La historia del señor Kaczynski siguió este modelo. Dejó atrás una exitosa carrera académica para ponerse a prueba en la naturaleza. Una vez allí, se convirtió en el avatar de un mito mucho más antiguo: el del monstruo que acecha en el bosque, aterrorizando a una sociedad complaciente. Sus bombas de entrega postal fueron un giro moderno y retorcido.

Absorbiendo su historia con el tiempo, comencé a preguntarme si mi propósito estaba en otra parte. Si Montana fuera un patio de recreo para descontentos con fantasías pioneras, me iría y me convertiría en guionista en Los Ángeles, limpio de mi juventud.

La captura del señor Kaczynski fue mi primer encuentro con el pozo de veneno en el centro del sueño americano. De repente me sentí como un extraño en el único lugar que realmente había conocido.

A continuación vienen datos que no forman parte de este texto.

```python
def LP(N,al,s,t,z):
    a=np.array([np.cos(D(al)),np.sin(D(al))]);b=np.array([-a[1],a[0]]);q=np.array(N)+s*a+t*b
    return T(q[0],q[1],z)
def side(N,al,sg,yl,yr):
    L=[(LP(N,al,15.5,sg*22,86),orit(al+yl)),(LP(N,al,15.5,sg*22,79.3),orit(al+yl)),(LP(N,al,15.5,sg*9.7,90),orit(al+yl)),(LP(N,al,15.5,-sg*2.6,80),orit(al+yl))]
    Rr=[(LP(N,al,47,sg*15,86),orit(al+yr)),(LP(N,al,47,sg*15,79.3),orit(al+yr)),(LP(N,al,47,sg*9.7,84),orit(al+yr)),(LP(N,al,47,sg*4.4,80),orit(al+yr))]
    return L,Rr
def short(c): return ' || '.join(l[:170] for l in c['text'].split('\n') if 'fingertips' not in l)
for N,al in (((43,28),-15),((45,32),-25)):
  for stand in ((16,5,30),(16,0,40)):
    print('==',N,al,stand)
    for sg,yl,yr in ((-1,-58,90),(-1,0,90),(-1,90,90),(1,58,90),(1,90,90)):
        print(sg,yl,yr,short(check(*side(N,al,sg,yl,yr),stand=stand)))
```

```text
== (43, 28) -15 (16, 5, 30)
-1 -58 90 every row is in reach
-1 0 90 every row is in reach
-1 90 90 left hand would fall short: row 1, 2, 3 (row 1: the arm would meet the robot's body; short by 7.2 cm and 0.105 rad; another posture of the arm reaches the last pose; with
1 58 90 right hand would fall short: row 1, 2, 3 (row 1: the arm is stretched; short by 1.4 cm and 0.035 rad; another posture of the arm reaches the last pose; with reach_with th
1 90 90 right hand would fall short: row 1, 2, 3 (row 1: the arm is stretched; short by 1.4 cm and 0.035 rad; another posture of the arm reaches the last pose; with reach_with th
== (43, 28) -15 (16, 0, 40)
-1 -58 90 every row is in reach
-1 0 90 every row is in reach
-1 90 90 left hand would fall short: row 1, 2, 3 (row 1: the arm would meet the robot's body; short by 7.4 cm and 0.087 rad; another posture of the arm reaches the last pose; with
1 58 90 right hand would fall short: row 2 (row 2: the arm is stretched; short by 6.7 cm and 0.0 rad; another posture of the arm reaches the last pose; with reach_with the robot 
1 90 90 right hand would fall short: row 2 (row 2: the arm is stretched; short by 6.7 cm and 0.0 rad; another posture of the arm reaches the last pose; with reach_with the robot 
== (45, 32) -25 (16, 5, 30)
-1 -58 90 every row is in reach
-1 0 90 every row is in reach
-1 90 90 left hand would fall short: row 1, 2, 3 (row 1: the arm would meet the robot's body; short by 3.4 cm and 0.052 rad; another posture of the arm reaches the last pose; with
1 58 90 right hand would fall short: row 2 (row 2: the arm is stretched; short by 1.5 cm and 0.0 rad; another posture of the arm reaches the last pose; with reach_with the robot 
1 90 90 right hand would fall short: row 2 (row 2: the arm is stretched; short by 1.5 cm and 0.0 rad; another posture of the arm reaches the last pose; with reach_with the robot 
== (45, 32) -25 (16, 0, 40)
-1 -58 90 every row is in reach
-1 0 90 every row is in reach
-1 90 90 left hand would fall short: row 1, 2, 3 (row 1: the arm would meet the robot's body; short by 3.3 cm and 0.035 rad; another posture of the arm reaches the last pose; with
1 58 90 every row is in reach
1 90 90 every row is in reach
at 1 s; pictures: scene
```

Aquí todos somos personas sin hogar. Nuestra maníaca ambición nacional hace de cada horizonte un campo de pruebas. Quedarse en un lugar haciendo una cosa es fracasar.

Impulsados ​​por nuestra ambición de rehacernos a nosotros mismos, nos adelantamos unos a otros, ajenos al hecho de que seguimos un patrón tan antiguo como nuestro país.

Lo mismo ocurrió con el señor Kaczynski. Sin hogar y arremetiendo, confundido, pedante, reaccionario, fingió tener nuevas ideas para enmascarar sus viejas ambiciones, escogiendo entre filósofos, luditas y ambientalistas franceses. Pero la verdad es que solo estaba tratando de justificar lo que él y tantos otros niños aquí quieren: alejarse de sus padres, trascender a sus pares y rehacer la sociedad a su propia imagen.

Los medios lo entendieron mal. Al tratar de romantizar a Kaczynski, los periodistas le dieron cualidades similares a las de Thoreau, enmarcándolo como un filósofo que encontró un propósito en el bosque, por oscuro que fuera. Pero su única innovación fue un tipo de violencia nueva y cobarde. Kaczynski nunca vio realmente Montana, la naturaleza o el Occidente mismo, como realmente era. Para él, su principal atributo era la falta de gente. Era una encarnación retorcida del sueño de la frontera que estuvo envenenado desde sus inicios.

Curiosamente, la mitología de Kaczynski parece haber crecido desde su muerte. Gente joven todavía difunde el mensajes de su manifiesto en las redes sociales, creando su propia historia del “tío Ted” como un feroz profeta antitecnología. Debemos odiarnos a nosotros mismos, pensé, leyendo sus publicaciones, por la forma en que buscamos héroes entre los peores entre nosotros.

A todos nos alimentan los mitos sobre nuestros hogares, ya sea que Montana sea el último mejor lugar para esconderse o la ciudad de Nueva York como la capital cultural del mundo. Pero estas son sólo historias, que a menudo se basan en casos atípicos como Kaczynski. Nuestras ciudades natales son mucho más complejas que estas mitologías, pero verlas como realmente son –y amarlas en toda su trágica belleza– nos aleja de la destrucción y el aislamiento, hacia la comunidad y la administración, una forma de propósito más profundo.

Pasé mi adolescencia y mis 20 años en movimiento, ansioso, motivado y confundido. Pensé que estaba buscando un propósito y un hogar, pero me estaba rebelando contra la idea misma. Como buen chico americano, perseguía el sueño americano: no una casa y un garaje para dos coches, sino la rebelión misma.

El año pasado, cansado por los años de soledad y dolor de la pandemia, regresé a Missoula y comencé una vida nueva. La colina de esquí de tres pistas desapareció y la ciudad se ha extendido hasta llenar el valle, pero todavía hay montañas imponentes, árboles imponentes y muchos lugares donde perderse.

Cada día me despierto y trato de ver Montana tal como es. Hierba dorada en las colinas secas, un gran cielo que generalmente va del gris al gris más oscuro, claros y minas abandonadas y pueblos plagados de metanfetamina y áreas silvestres relucientes tan deslumbrantes que me hacen llorar. Es complicado, hermoso y más antiguo de lo que puedo imaginar. Un día, en lo más profundo de mis huesos, espero conocerlo sólo como mi hogar.